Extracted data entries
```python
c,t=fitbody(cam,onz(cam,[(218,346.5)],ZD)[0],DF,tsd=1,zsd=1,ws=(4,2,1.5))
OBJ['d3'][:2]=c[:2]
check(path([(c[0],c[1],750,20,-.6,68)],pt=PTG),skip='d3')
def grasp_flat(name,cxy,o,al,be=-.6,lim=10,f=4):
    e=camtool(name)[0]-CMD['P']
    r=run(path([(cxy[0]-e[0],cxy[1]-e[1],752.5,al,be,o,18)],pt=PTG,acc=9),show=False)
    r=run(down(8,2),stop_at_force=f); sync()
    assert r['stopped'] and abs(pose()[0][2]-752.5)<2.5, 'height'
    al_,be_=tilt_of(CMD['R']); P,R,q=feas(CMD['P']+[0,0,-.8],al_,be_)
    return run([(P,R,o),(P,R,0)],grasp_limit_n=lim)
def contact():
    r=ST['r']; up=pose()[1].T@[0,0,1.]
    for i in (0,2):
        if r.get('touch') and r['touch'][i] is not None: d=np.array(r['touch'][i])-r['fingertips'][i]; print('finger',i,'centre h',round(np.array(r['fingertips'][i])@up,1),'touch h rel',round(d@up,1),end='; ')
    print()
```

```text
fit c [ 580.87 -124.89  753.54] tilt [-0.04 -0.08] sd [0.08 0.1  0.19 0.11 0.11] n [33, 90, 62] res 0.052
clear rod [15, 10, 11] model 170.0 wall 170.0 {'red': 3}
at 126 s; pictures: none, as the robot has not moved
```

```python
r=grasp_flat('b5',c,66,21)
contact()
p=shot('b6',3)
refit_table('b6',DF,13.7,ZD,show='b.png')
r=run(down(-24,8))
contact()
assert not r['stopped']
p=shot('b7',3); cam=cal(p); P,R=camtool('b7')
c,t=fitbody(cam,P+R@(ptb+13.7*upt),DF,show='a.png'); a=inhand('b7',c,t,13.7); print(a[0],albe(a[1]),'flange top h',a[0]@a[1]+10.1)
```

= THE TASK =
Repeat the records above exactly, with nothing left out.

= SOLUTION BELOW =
```python
c,t=fitbody(cam,onz(cam,[(218,346.5)],ZD)[0],DF,tsd=1,zsd=1,ws=(4,2,1.5))
OBJ['d3'][:2]=c[:2]
check(path([(c[0],c[1],750,20,-.6,68)],pt=PTG),skip='d3')
def grasp_flat(name,cxy,o,al,be=-.6,lim=10,f=4):
    e=camtool(name)[0]-CMD['P']
    r=run(path([(cxy[0]-e[0],cxy[1]-e[1],752.5,al,be,o,18)],pt=PTG,acc=9),show=False)
    r=run(down(8,2),stop_at_force=f); sync()
    assert r['stopped'] and abs(pose()[0][2]-752.5)<2.5, 'height'
    al_,be_=tilt_of(CMD['R']); P,R,q=feas(CMD['P']+[0,0,-.8],al_,be_)
    return run([(P,R,o),(P,R,0)],grasp_limit_n=lim)
def contact():
    r=ST['r']; up=pose()[1].T@[0,0,1.]
    for i in (0,2):
        if r.get('touch') and r['touch'][i] is not None: d=np.array(r['touch'][i])-r['fingertips'][i]; print('finger',i,'centre h',round(np.array(r['fingertips'][i])@up,1),'touch h rel',round(d@up,1),end='; ')
    print()
```

```text
fit c [ 580.87 -124.89  753.54] tilt [-0.04 -0.08] sd [0.08 0.1  0.19 0.11 0.11] n [33, 90, 62] res 0.052
clear rod [15, 10, 11] model 170.0 wall 170.0 {'red': 3}
at 126 s; pictures: none, as the robot has not moved
```

```python
r=grasp_flat('b5',c,66,21)
contact()
p=shot('b6',3)
refit_table('b6',DF,13.7,ZD,show='b.png')
r=run(down(-24,8))
contact()
assert not r['stopped']
p=shot('b7',3); cam=cal(p); P,R=camtool('b7')
c,t=fitbody(cam,P+R@(ptb+13.7*upt),DF,show='a.png'); a=inhand('b7',c,t,13.7); print(a[0],albe(a[1]),'flange top h',a[0]@a[1]+10.1)
```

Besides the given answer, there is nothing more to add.